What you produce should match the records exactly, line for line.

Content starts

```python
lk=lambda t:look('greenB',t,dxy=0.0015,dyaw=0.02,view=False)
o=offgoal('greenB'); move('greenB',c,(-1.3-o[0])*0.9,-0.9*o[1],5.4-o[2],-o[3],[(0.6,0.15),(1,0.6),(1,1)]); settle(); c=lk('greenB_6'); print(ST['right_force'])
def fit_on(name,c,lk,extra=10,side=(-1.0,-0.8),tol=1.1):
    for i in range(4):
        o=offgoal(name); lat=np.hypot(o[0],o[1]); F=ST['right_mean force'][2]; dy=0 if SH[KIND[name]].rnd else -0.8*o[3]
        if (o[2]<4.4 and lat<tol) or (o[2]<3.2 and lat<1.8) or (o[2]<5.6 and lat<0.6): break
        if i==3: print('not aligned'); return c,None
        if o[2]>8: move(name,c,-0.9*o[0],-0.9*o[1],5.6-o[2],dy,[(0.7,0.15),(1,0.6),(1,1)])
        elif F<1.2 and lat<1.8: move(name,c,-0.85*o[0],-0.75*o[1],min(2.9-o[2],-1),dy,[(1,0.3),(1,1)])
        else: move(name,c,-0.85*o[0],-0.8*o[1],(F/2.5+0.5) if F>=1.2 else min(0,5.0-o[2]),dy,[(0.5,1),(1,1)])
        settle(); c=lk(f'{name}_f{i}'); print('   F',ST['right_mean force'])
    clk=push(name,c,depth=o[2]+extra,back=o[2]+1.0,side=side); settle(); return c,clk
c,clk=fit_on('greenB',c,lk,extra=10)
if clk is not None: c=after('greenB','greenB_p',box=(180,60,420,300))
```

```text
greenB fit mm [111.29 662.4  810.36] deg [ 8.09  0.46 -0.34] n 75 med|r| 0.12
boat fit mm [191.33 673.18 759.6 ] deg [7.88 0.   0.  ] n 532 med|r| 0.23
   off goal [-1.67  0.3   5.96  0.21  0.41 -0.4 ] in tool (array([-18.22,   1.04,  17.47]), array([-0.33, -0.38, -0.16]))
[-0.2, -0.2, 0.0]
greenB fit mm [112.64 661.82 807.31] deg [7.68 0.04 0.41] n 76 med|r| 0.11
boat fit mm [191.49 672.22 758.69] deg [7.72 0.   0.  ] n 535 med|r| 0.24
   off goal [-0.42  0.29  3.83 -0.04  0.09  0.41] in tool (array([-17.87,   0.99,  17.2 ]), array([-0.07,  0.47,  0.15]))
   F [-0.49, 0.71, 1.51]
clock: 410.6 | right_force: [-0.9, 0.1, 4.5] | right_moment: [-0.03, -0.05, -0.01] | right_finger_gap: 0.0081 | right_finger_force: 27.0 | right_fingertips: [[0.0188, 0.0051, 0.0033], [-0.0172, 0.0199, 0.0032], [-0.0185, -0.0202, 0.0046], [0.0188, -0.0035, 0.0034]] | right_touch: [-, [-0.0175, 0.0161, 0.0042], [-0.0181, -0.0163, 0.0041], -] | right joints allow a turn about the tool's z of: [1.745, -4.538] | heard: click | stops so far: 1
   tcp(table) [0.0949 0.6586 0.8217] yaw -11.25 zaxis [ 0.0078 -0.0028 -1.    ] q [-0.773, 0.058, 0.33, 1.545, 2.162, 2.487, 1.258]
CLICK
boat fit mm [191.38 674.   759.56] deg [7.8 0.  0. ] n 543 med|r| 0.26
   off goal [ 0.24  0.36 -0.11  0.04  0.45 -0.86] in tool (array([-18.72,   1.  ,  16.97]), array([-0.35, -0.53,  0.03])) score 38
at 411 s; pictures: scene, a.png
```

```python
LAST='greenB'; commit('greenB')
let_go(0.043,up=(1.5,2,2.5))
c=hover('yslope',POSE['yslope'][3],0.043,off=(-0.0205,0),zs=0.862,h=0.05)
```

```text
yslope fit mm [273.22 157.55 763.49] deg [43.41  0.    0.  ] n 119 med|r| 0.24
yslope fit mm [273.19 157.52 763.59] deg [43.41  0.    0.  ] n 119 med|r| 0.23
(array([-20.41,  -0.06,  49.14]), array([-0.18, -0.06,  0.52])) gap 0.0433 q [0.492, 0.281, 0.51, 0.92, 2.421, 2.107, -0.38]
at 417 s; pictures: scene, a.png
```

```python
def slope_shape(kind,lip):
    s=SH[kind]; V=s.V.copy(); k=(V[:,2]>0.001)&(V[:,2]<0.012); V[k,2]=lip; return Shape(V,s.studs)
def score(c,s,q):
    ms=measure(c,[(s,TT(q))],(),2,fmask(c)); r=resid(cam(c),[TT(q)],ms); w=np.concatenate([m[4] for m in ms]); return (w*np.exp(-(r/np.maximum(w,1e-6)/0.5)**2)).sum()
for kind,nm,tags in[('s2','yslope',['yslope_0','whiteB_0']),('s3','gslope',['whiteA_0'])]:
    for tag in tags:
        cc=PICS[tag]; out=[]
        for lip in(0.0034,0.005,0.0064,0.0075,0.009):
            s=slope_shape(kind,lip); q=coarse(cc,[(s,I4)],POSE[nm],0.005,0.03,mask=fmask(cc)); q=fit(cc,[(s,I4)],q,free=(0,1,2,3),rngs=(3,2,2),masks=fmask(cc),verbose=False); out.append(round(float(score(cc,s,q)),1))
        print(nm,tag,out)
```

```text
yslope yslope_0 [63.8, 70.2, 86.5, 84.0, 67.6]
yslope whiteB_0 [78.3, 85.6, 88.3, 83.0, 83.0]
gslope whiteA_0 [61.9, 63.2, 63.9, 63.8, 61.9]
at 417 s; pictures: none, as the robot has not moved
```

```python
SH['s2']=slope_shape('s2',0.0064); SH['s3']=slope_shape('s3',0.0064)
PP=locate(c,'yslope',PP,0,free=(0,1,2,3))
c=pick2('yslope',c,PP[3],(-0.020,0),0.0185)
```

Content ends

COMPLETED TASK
```python
lk=lambda t:look('greenB',t,dxy=0.0015,dyaw=0.02,view=False)
o=offgoal('greenB'); move('greenB',c,(-1.3-o[0])*0.9,-0.9*o[1],5.4-o[2],-o[3],[(0.6,0.15),(1,0.6),(1,1)]); settle(); c=lk('greenB_6'); print(ST['right_force'])
def fit_on(name,c,lk,extra=10,side=(-1.0,-0.8),tol=1.1):
    for i in range(4):
        o=offgoal(name); lat=np.hypot(o[0],o[1]); F=ST['right_mean force'][2]; dy=0 if SH[KIND[name]].rnd else -0.8*o[3]
        if (o[2]<4.4 and lat<tol) or (o[2]<3.2 and lat<1.8) or (o[2]<5.6 and lat<0.6): break
        if i==3: print('not aligned'); return c,None
        if o[2]>8: move(name,c,-0.9*o[0],-0.9*o[1],5.6-o[2],dy,[(0.7,0.15),(1,0.6),(1,1)])
        elif F<1.2 and lat<1.8: move(name,c,-0.85*o[0],-0.75*o[1],min(2.9-o[2],-1),dy,[(1,0.3),(1,1)])
        else: move(name,c,-0.85*o[0],-0.8*o[1],(F/2.5+0.5) if F>=1.2 else min(0,5.0-o[2]),dy,[(0.5,1),(1,1)])
        settle(); c=lk(f'{name}_f{i}'); print('   F',ST['right_mean force'])
    clk=push(name,c,depth=o[2]+extra,back=o[2]+1.0,side=side); settle(); return c,clk
c,clk=fit_on('greenB',c,lk,extra=10)
if clk is not None: c=after('greenB','greenB_p',box=(180,60,420,300))
```

```text
greenB fit mm [111.29 662.4  810.36] deg [ 8.09  0.46 -0.34] n 75 med|r| 0.12
boat fit mm [191.33 673.18 759.6 ] deg [7.88 0.   0.  ] n 532 med|r| 0.23
   off goal [-1.67  0.3   5.96  0.21  0.41 -0.4 ] in tool (array([-18.22,   1.04,  17.47]), array([-0.33, -0.38, -0.16]))
[-0.2, -0.2, 0.0]
greenB fit mm [112.64 661.82 807.31] deg [7.68 0.04 0.41] n 76 med|r| 0.11
boat fit mm [191.49 672.22 758.69] deg [7.72 0.   0.  ] n 535 med|r| 0.24
   off goal [-0.42  0.29  3.83 -0.04  0.09  0.41] in tool (array([-17.87,   0.99,  17.2 ]), array([-0.07,  0.47,  0.15]))
   F [-0.49, 0.71, 1.51]
clock: 410.6 | right_force: [-0.9, 0.1, 4.5] | right_moment: [-0.03, -0.05, -0.01] | right_finger_gap: 0.0081 | right_finger_force: 27.0 | right_fingertips: [[0.0188, 0.0051, 0.0033], [-0.0172, 0.0199, 0.0032], [-0.0185, -0.0202, 0.0046], [0.0188, -0.0035, 0.0034]] | right_touch: [-, [-0.0175, 0.0161, 0.0042], [-0.0181, -0.0163, 0.0041], -] | right joints allow a turn about the tool's z of: [1.745, -4.538] | heard: click | stops so far: 1
   tcp(table) [0.0949 0.6586 0.8217] yaw -11.25 zaxis [ 0.0078 -0.0028 -1.    ] q [-0.773, 0.058, 0.33, 1.545, 2.162, 2.487, 1.258]
CLICK
boat fit mm [191.38 674.   759.56] deg [7.8 0.  0. ] n 543 med|r| 0.26
   off goal [ 0.24  0.36 -0.11  0.04  0.45 -0.86] in tool (array([-18.72,   1.  ,  16.97]), array([-0.35, -0.53,  0.03])) score 38
at 411 s; pictures: scene, a.png
```

```python
LAST='greenB'; commit('greenB')
let_go(0.043,up=(1.5,2,2.5))
c=hover('yslope',POSE['yslope'][3],0.043,off=(-0.0205,0),zs=0.862,h=0.05)
```

```text
yslope fit mm [273.22 157.55 763.49] deg [43.41  0.    0.  ] n 119 med|r| 0.24
yslope fit mm [273.19 157.52 763.59] deg [43.41  0.    0.  ] n 119 med|r| 0.23
(array([-20.41,  -0.06,  49.14]), array([-0.18, -0.06,  0.52])) gap 0.0433 q [0.492, 0.281, 0.51, 0.92, 2.421, 2.107, -0.38]
at 417 s; pictures: scene, a.png
```

```python
def slope_shape(kind,lip):
    s=SH[kind]; V=s.V.copy(); k=(V[:,2]>0.001)&(V[:,2]<0.012); V[k,2]=lip; return Shape(V,s.studs)
def score(c,s,q):
    ms=measure(c,[(s,TT(q))],(),2,fmask(c)); r=resid(cam(c),[TT(q)],ms); w=np.concatenate([m[4] for m in ms]); return (w*np.exp(-(r/np.maximum(w,1e-6)/0.5)**2)).sum()
for kind,nm,tags in[('s2','yslope',['yslope_0','whiteB_0']),('s3','gslope',['whiteA_0'])]:
    for tag in tags:
        cc=PICS[tag]; out=[]
        for lip in(0.0034,0.005,0.0064,0.0075,0.009):
            s=slope_shape(kind,lip); q=coarse(cc,[(s,I4)],POSE[nm],0.005,0.03,mask=fmask(cc)); q=fit(cc,[(s,I4)],q,free=(0,1,2,3),rngs=(3,2,2),masks=fmask(cc),verbose=False); out.append(round(float(score(cc,s,q)),1))
        print(nm,tag,out)
```

```text
yslope yslope_0 [63.8, 70.2, 86.5, 84.0, 67.6]
yslope whiteB_0 [78.3, 85.6, 88.3, 83.0, 83.0]
gslope whiteA_0 [61.9, 63.2, 63.9, 63.8, 61.9]
at 417 s; pictures: none, as the robot has not moved
```

```python
SH['s2']=slope_shape('s2',0.0064); SH['s3']=slope_shape('s3',0.0064)
PP=locate(c,'yslope',PP,0,free=(0,1,2,3))
c=pick2('yslope',c,PP[3],(-0.020,0),0.0185)
```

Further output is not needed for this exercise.